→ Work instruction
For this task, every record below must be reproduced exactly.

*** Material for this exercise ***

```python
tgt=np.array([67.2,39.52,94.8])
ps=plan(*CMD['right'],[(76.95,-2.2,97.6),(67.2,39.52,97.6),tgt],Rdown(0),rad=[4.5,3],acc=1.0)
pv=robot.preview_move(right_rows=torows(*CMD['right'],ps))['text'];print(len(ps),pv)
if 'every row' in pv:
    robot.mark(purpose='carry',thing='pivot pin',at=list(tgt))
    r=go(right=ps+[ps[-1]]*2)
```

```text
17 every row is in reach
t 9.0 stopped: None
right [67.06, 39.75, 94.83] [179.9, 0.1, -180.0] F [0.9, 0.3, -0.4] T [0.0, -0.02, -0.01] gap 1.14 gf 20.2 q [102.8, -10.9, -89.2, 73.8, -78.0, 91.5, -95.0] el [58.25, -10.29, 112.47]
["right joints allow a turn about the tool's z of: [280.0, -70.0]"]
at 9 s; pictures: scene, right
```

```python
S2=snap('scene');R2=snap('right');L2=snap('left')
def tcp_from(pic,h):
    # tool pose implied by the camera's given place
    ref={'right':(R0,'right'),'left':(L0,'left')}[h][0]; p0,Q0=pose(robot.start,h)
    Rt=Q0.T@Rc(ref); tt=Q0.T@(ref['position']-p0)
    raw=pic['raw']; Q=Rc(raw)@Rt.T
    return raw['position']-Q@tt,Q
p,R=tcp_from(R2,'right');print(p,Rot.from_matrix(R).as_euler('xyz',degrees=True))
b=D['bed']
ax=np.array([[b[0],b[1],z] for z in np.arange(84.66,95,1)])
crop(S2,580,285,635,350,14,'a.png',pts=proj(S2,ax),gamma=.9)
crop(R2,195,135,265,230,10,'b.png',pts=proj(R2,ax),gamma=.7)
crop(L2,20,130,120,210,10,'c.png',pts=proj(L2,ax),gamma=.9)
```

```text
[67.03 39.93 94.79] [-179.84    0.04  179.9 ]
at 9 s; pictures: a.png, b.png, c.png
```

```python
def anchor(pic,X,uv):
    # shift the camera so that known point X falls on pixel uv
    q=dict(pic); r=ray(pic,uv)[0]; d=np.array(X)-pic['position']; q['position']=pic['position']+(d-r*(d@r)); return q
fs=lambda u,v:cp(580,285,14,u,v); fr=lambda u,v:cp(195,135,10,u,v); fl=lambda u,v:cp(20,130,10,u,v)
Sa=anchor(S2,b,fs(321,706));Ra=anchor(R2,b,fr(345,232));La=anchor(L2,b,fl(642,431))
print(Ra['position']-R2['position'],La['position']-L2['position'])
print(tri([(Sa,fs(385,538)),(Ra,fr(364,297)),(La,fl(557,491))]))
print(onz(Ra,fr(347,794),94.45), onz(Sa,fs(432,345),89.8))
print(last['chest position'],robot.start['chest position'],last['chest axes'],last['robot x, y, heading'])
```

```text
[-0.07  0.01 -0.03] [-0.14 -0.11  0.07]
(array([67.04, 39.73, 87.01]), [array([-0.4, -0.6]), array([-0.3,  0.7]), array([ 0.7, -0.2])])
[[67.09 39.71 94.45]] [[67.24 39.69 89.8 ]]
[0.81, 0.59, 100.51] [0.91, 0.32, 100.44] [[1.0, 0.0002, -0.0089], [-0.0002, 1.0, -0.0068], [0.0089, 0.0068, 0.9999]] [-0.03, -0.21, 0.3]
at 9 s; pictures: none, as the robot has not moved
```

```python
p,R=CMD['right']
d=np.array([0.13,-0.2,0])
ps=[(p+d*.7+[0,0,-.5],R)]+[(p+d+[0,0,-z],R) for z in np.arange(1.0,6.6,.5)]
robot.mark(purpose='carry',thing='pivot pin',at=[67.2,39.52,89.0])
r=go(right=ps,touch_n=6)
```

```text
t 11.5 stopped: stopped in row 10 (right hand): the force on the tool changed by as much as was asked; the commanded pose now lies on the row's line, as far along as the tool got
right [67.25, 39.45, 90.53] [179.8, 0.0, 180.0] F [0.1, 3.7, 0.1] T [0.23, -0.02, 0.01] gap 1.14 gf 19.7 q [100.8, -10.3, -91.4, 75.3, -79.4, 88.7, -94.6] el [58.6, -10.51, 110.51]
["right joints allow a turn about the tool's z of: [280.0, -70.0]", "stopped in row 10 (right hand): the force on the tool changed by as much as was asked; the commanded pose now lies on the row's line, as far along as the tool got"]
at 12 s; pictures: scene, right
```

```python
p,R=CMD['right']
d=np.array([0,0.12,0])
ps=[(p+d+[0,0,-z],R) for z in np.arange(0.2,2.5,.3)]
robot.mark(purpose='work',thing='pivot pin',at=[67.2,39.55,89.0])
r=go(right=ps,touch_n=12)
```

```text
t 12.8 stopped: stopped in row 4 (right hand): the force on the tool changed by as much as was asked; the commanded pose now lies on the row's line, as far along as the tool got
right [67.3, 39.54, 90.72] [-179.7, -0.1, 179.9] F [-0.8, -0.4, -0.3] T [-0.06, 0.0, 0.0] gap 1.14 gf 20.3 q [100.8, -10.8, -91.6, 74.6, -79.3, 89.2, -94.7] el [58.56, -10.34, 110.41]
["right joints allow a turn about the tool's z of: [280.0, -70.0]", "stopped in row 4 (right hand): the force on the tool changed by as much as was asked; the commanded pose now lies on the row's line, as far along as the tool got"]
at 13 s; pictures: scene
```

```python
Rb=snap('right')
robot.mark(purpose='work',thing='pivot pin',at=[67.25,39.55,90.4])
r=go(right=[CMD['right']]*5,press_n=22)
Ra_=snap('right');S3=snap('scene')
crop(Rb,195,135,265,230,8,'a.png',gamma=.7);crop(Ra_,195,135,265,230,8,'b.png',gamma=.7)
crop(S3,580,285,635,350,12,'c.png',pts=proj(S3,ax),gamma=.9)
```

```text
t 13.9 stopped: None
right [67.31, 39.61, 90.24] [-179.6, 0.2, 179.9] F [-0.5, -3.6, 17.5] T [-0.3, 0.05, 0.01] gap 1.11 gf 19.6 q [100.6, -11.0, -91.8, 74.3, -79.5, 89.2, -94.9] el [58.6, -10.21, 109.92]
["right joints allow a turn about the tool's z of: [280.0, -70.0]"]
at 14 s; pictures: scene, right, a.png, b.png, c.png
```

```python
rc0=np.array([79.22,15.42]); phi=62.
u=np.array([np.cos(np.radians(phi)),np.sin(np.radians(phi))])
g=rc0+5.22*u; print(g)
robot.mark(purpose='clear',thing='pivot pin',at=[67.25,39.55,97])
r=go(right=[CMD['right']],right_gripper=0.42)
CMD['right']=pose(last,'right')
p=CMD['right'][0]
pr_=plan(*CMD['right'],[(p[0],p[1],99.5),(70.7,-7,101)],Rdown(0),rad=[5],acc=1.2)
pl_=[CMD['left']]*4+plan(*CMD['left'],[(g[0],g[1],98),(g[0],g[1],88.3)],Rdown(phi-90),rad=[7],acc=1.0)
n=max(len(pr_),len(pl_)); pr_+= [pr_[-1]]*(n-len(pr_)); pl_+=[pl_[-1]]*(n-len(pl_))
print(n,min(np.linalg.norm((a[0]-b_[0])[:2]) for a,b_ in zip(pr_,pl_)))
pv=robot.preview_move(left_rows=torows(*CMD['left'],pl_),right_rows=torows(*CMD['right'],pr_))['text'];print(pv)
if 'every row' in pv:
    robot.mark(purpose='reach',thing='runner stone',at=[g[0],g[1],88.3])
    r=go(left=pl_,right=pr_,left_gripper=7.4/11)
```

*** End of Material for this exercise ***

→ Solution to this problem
```python
tgt=np.array([67.2,39.52,94.8])
ps=plan(*CMD['right'],[(76.95,-2.2,97.6),(67.2,39.52,97.6),tgt],Rdown(0),rad=[4.5,3],acc=1.0)
pv=robot.preview_move(right_rows=torows(*CMD['right'],ps))['text'];print(len(ps),pv)
if 'every row' in pv:
    robot.mark(purpose='carry',thing='pivot pin',at=list(tgt))
    r=go(right=ps+[ps[-1]]*2)
```

```text
17 every row is in reach
t 9.0 stopped: None
right [67.06, 39.75, 94.83] [179.9, 0.1, -180.0] F [0.9, 0.3, -0.4] T [0.0, -0.02, -0.01] gap 1.14 gf 20.2 q [102.8, -10.9, -89.2, 73.8, -78.0, 91.5, -95.0] el [58.25, -10.29, 112.47]
["right joints allow a turn about the tool's z of: [280.0, -70.0]"]
at 9 s; pictures: scene, right
```

```python
S2=snap('scene');R2=snap('right');L2=snap('left')
def tcp_from(pic,h):
    # tool pose implied by the camera's given place
    ref={'right':(R0,'right'),'left':(L0,'left')}[h][0]; p0,Q0=pose(robot.start,h)
    Rt=Q0.T@Rc(ref); tt=Q0.T@(ref['position']-p0)
    raw=pic['raw']; Q=Rc(raw)@Rt.T
    return raw['position']-Q@tt,Q
p,R=tcp_from(R2,'right');print(p,Rot.from_matrix(R).as_euler('xyz',degrees=True))
b=D['bed']
ax=np.array([[b[0],b[1],z] for z in np.arange(84.66,95,1)])
crop(S2,580,285,635,350,14,'a.png',pts=proj(S2,ax),gamma=.9)
crop(R2,195,135,265,230,10,'b.png',pts=proj(R2,ax),gamma=.7)
crop(L2,20,130,120,210,10,'c.png',pts=proj(L2,ax),gamma=.9)
```

```text
[67.03 39.93 94.79] [-179.84    0.04  179.9 ]
at 9 s; pictures: a.png, b.png, c.png
```

```python
def anchor(pic,X,uv):
    # shift the camera so that known point X falls on pixel uv
    q=dict(pic); r=ray(pic,uv)[0]; d=np.array(X)-pic['position']; q['position']=pic['position']+(d-r*(d@r)); return q
fs=lambda u,v:cp(580,285,14,u,v); fr=lambda u,v:cp(195,135,10,u,v); fl=lambda u,v:cp(20,130,10,u,v)
Sa=anchor(S2,b,fs(321,706));Ra=anchor(R2,b,fr(345,232));La=anchor(L2,b,fl(642,431))
print(Ra['position']-R2['position'],La['position']-L2['position'])
print(tri([(Sa,fs(385,538)),(Ra,fr(364,297)),(La,fl(557,491))]))
print(onz(Ra,fr(347,794),94.45), onz(Sa,fs(432,345),89.8))
print(last['chest position'],robot.start['chest position'],last['chest axes'],last['robot x, y, heading'])
```

```text
[-0.07  0.01 -0.03] [-0.14 -0.11  0.07]
(array([67.04, 39.73, 87.01]), [array([-0.4, -0.6]), array([-0.3,  0.7]), array([ 0.7, -0.2])])
[[67.09 39.71 94.45]] [[67.24 39.69 89.8 ]]
[0.81, 0.59, 100.51] [0.91, 0.32, 100.44] [[1.0, 0.0002, -0.0089], [-0.0002, 1.0, -0.0068], [0.0089, 0.0068, 0.9999]] [-0.03, -0.21, 0.3]
at 9 s; pictures: none, as the robot has not moved
```

```python
p,R=CMD['right']
d=np.array([0.13,-0.2,0])
ps=[(p+d*.7+[0,0,-.5],R)]+[(p+d+[0,0,-z],R) for z in np.arange(1.0,6.6,.5)]
robot.mark(purpose='carry',thing='pivot pin',at=[67.2,39.52,89.0])
r=go(right=ps,touch_n=6)
```

```text
t 11.5 stopped: stopped in row 10 (right hand): the force on the tool changed by as much as was asked; the commanded pose now lies on the row's line, as far along as the tool got
right [67.25, 39.45, 90.53] [179.8, 0.0, 180.0] F [0.1, 3.7, 0.1] T [0.23, -0.02, 0.01] gap 1.14 gf 19.7 q [100.8, -10.3, -91.4, 75.3, -79.4, 88.7, -94.6] el [58.6, -10.51, 110.51]
["right joints allow a turn about the tool's z of: [280.0, -70.0]", "stopped in row 10 (right hand): the force on the tool changed by as much as was asked; the commanded pose now lies on the row's line, as far along as the tool got"]
at 12 s; pictures: scene, right
```

```python
p,R=CMD['right']
d=np.array([0,0.12,0])
ps=[(p+d+[0,0,-z],R) for z in np.arange(0.2,2.5,.3)]
robot.mark(purpose='work',thing='pivot pin',at=[67.2,39.55,89.0])
r=go(right=ps,touch_n=12)
```

```text
t 12.8 stopped: stopped in row 4 (right hand): the force on the tool changed by as much as was asked; the commanded pose now lies on the row's line, as far along as the tool got
right [67.3, 39.54, 90.72] [-179.7, -0.1, 179.9] F [-0.8, -0.4, -0.3] T [-0.06, 0.0, 0.0] gap 1.14 gf 20.3 q [100.8, -10.8, -91.6, 74.6, -79.3, 89.2, -94.7] el [58.56, -10.34, 110.41]
["right joints allow a turn about the tool's z of: [280.0, -70.0]", "stopped in row 4 (right hand): the force on the tool changed by as much as was asked; the commanded pose now lies on the row's line, as far along as the tool got"]
at 13 s; pictures: scene
```

```python
Rb=snap('right')
robot.mark(purpose='work',thing='pivot pin',at=[67.25,39.55,90.4])
r=go(right=[CMD['right']]*5,press_n=22)
Ra_=snap('right');S3=snap('scene')
crop(Rb,195,135,265,230,8,'a.png',gamma=.7);crop(Ra_,195,135,265,230,8,'b.png',gamma=.7)
crop(S3,580,285,635,350,12,'c.png',pts=proj(S3,ax),gamma=.9)
```

```text
t 13.9 stopped: None
right [67.31, 39.61, 90.24] [-179.6, 0.2, 179.9] F [-0.5, -3.6, 17.5] T [-0.3, 0.05, 0.01] gap 1.11 gf 19.6 q [100.6, -11.0, -91.8, 74.3, -79.5, 89.2, -94.9] el [58.6, -10.21, 109.92]
["right joints allow a turn about the tool's z of: [280.0, -70.0]"]
at 14 s; pictures: scene, right, a.png, b.png, c.png
```

```python
rc0=np.array([79.22,15.42]); phi=62.
u=np.array([np.cos(np.radians(phi)),np.sin(np.radians(phi))])
g=rc0+5.22*u; print(g)
robot.mark(purpose='clear',thing='pivot pin',at=[67.25,39.55,97])
r=go(right=[CMD['right']],right_gripper=0.42)
CMD['right']=pose(last,'right')
p=CMD['right'][0]
pr_=plan(*CMD['right'],[(p[0],p[1],99.5),(70.7,-7,101)],Rdown(0),rad=[5],acc=1.2)
pl_=[CMD['left']]*4+plan(*CMD['left'],[(g[0],g[1],98),(g[0],g[1],88.3)],Rdown(phi-90),rad=[7],acc=1.0)
n=max(len(pr_),len(pl_)); pr_+= [pr_[-1]]*(n-len(pr_)); pl_+=[pl_[-1]]*(n-len(pl_))
print(n,min(np.linalg.norm((a[0]-b_[0])[:2]) for a,b_ in zip(pr_,pl_)))
pv=robot.preview_move(left_rows=torows(*CMD['left'],pl_),right_rows=torows(*CMD['right'],pr_))['text'];print(pv)
if 'every row' in pv:
    robot.mark(purpose='reach',thing='runner stone',at=[g[0],g[1],88.3])
    r=go(left=pl_,right=pr_,left_gripper=7.4/11)
```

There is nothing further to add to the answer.